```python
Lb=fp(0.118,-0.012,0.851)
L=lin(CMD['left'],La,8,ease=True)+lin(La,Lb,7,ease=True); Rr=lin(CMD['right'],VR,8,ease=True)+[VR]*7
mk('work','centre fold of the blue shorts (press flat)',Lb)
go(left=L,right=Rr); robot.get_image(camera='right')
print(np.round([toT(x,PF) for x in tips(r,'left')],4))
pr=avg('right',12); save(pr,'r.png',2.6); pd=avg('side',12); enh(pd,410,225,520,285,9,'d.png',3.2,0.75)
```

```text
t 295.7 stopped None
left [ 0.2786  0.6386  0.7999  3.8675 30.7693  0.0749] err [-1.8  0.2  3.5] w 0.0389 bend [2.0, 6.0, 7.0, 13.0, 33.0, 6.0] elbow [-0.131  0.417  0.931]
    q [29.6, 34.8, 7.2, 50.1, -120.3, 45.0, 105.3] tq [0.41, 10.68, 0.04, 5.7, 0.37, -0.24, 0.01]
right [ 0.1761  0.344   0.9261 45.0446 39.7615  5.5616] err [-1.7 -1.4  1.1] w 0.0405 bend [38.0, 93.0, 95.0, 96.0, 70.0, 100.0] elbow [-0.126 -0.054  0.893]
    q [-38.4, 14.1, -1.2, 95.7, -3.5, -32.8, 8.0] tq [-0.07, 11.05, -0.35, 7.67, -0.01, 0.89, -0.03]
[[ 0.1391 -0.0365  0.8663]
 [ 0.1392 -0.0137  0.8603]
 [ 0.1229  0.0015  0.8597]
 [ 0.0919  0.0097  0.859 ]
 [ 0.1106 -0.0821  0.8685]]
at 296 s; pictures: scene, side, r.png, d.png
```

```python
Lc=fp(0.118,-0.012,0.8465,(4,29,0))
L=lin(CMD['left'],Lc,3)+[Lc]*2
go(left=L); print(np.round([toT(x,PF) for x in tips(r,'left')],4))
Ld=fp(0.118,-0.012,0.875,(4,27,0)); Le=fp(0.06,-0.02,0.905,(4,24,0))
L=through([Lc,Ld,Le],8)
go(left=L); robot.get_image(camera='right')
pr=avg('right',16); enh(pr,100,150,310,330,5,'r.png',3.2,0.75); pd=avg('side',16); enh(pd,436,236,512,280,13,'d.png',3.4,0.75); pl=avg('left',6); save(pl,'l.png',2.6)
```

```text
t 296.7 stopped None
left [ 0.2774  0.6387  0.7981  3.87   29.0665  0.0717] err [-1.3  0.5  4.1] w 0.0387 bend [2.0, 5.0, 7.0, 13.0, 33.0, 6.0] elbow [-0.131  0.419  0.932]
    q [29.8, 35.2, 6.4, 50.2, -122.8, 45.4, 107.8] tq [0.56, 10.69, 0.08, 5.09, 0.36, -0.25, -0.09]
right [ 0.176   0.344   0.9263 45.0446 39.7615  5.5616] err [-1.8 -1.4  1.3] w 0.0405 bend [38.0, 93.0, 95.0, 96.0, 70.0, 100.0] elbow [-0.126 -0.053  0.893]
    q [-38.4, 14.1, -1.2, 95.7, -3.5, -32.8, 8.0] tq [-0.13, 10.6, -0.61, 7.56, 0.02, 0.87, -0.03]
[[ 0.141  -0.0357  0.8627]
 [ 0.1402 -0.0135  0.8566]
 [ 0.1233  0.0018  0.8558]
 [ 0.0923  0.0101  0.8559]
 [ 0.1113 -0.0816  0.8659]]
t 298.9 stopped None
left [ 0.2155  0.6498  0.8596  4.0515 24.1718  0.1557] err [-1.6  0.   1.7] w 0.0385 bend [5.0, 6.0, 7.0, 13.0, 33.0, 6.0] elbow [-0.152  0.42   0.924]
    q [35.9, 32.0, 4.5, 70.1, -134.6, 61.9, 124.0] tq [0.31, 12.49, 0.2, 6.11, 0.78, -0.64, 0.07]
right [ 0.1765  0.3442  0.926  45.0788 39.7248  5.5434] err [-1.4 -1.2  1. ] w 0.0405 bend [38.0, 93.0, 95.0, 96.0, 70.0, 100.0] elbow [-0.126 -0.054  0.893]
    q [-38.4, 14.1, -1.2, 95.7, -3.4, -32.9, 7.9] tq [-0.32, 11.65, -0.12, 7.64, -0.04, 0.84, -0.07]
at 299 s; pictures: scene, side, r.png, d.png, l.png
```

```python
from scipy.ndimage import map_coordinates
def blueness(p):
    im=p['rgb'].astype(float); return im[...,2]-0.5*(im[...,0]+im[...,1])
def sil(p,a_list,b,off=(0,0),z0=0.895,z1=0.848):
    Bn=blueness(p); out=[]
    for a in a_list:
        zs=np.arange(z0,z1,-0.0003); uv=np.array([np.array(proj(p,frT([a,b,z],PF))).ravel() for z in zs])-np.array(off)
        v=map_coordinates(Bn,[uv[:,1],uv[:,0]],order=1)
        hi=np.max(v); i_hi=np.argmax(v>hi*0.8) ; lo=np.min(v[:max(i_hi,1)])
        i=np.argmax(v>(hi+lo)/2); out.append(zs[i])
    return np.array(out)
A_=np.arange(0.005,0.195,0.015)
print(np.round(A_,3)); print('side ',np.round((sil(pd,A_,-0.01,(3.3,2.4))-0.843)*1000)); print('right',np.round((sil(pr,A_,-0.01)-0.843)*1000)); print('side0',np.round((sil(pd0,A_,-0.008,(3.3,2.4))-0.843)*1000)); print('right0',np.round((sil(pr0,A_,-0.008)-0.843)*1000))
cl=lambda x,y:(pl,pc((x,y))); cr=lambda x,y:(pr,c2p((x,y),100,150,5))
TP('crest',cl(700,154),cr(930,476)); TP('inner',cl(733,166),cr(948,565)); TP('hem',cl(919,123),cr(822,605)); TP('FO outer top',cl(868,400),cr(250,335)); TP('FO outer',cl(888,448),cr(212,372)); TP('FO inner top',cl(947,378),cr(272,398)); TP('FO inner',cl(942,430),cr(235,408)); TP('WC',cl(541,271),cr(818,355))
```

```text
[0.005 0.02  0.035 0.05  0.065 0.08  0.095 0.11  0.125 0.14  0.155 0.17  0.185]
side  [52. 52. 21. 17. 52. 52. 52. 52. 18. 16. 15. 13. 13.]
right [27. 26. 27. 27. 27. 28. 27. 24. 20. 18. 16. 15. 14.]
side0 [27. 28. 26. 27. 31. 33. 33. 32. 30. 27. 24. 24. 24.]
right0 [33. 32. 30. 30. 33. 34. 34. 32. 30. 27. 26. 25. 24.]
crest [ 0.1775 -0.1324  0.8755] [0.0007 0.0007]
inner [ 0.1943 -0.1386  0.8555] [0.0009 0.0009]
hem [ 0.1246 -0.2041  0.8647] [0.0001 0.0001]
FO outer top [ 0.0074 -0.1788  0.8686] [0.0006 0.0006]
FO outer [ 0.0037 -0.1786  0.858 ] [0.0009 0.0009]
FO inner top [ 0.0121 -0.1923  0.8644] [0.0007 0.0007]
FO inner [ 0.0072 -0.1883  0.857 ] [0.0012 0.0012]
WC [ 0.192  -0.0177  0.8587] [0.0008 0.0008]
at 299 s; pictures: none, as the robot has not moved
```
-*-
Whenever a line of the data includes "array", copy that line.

        zs=np.arange(z0,z1,-0.0003); uv=np.array([np.array(proj(p,frT([a,b,z],PF))).ravel() for z in zs])-np.array(off)
    return np.array(out)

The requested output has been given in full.